I don't see why there's this assumption that Marx would side with the Mensheviks over the Bolsheviks. Marx would have recognised, just as Luxemburg, Debs, Gramsci and Lenin did, that the first world war was a war between imperialist aggressors and should be opposed (whereas the Menshiviks and other SocDem movements throughout Europe capitulated to petty nationalism).
First of all, I didn't say that Marx would have sided with the Mensheviks in the party split. I said that *if he did,* Lenin would ignore or dismiss his views. Second, I was talking about the split which took place years before the War. In the 1900's there was no disagreement between Bolsheviks and Mensheviks on whether socialists should oppose imperialist wars. Their disagreements were largely about organizational questions. Most western European social democrats who knew about the split were puzzled by it and didn't think there were sufficient grounds for it. Bebel told Maxim Litvinov, "But you are children!"
http://books.google.com/books?id=dN5V8WX5WP0C&pg=PA266 (That might, or might not, have been Marx's position.) Third, it is not true that the Mensheviks came out in favor of the war in 1914. The Mensheviks and Bolsheviks in the Duma walked out of the session and refused to vote for credits--and then issued a joint statement attacking the “false patriotism under which the ruling classes wage their predatory policy." Now one can argue that the statement was not unequivocally anti-war enough, because it also stated "that the proletariat would defend the cultural treasures of the people against all attacks, no matter where they came from, whether from within or from without."
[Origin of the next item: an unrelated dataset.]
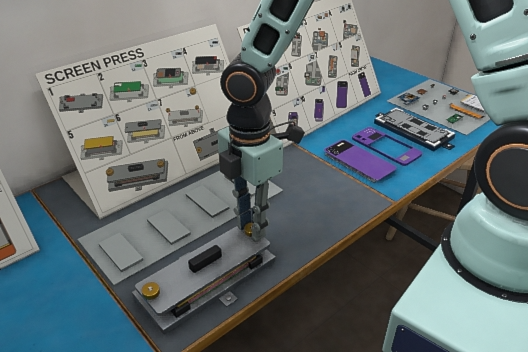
http://www.marxists.org/archive/cliff/works/1976/lenin2/ch02.htm But equivocal or not, it was agreed to by Bolsheviks and Mensheviks alike, and was more anti-war than the position of any other social democratic party in Europe. (Plekhanov, who was enthusiastic about the war, was as isolated from the Menshviks as from the Bolsheviks.) The Mensheviks did not become clearly "defensist" until after the February Revolution.
Marx and Engels during their lives were not neutral in capitalist wars (and of course *all* wars were waged by capitalist or feudal powers at the time). They favored the victory of whatever nation (i.e., whatever national ruling class) would have the most advantageous consequences for the working-class movement. In particular, they wanted to see Tsarist Russia defeated, as they considered it the basis of reaction in Europe. Their anti-Russian statements were constantly cited by pro-war German Social Democrats in 1914-17.
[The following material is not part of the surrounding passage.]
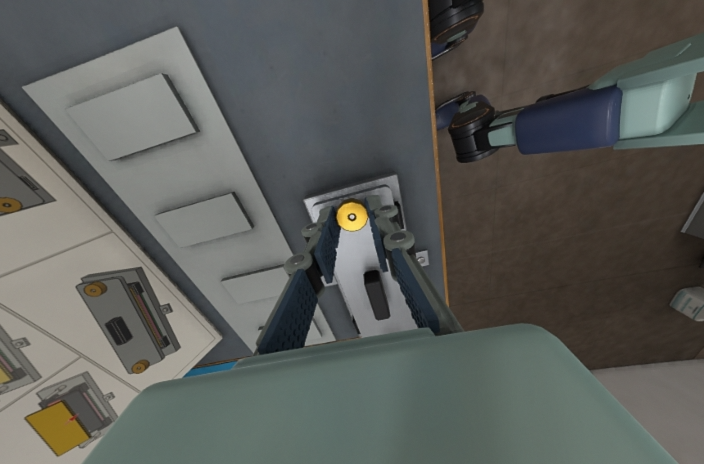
To Lenin, of course, Marx's favoring the lesser evil (in the sense of the nation--or if you prefer, national ruling class--whose victory would do most to advance, or at least less to retard, the revolution) was an obsolete policy. This was now the age of imperialism, in which all sides in the war were equally reactionary, and the only answer was proletarian revolution. Would Marx have agreed, or would he have maintained his old anti-Russian line? I don't know, but my point is, *whichever way Marx decided* those Marxists who disagreed with him would not be persuaded. Likewise, suppose that Marx agreed on opposition to the war as an imperialist war in 1914, but disagreed with Lenin on other matters--e.g., suppose Marx agreed with not only the Mensheviks but many Bolsheviks that "defensism" was justifiable after the February Revolution. (After all, the Germans *did* come pretty close to a victory in the West which would have allowed them to liquidate the Russian Revolution.) Again, Lenin would simply say that Marx in his old age was unfortunately departing from Marxism.
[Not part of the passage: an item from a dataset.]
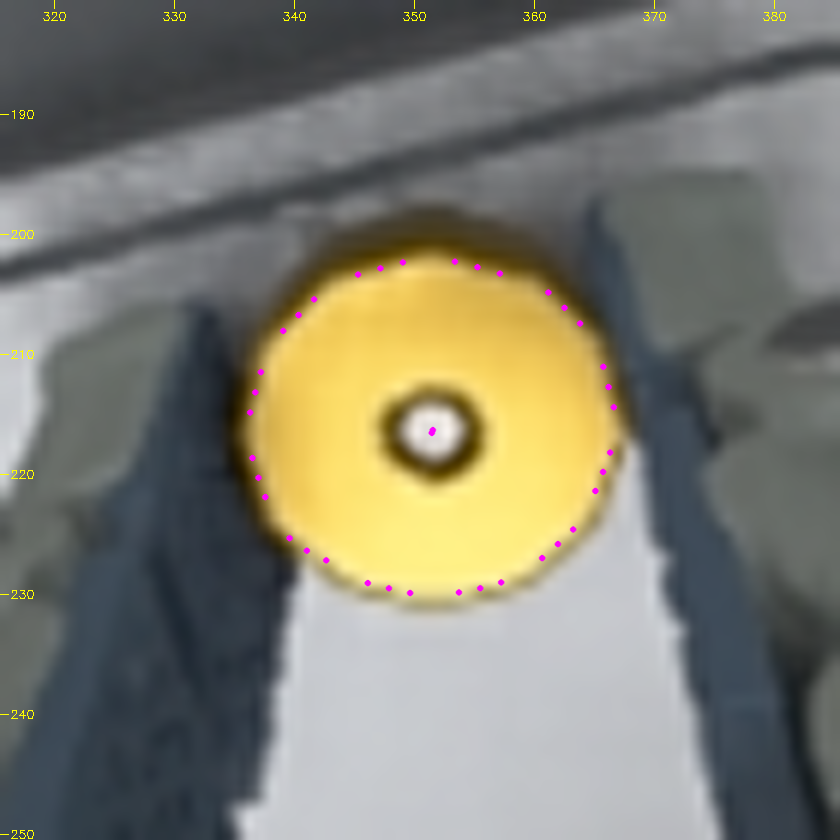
My point is not to decide what the "true" Marxist position on the issues confronting the world socialist movement in the first two decades of the twentieth century would be. My point is that nobody--not even a surviving Marx!--could *authoritatively* give an answer to them. An elderly Marx's (or more likely Engels') opinion of the implications of *The Communist Manifesto* and *Capital* for the early twentieth century would simply be one man's opinion--even if that one man was the co-founder of Scientific Socialism. Nobody else would be *bound* to accept it, and those who disagreed with whatever position a nonagenarian Marx or Engels took would continue to disagree.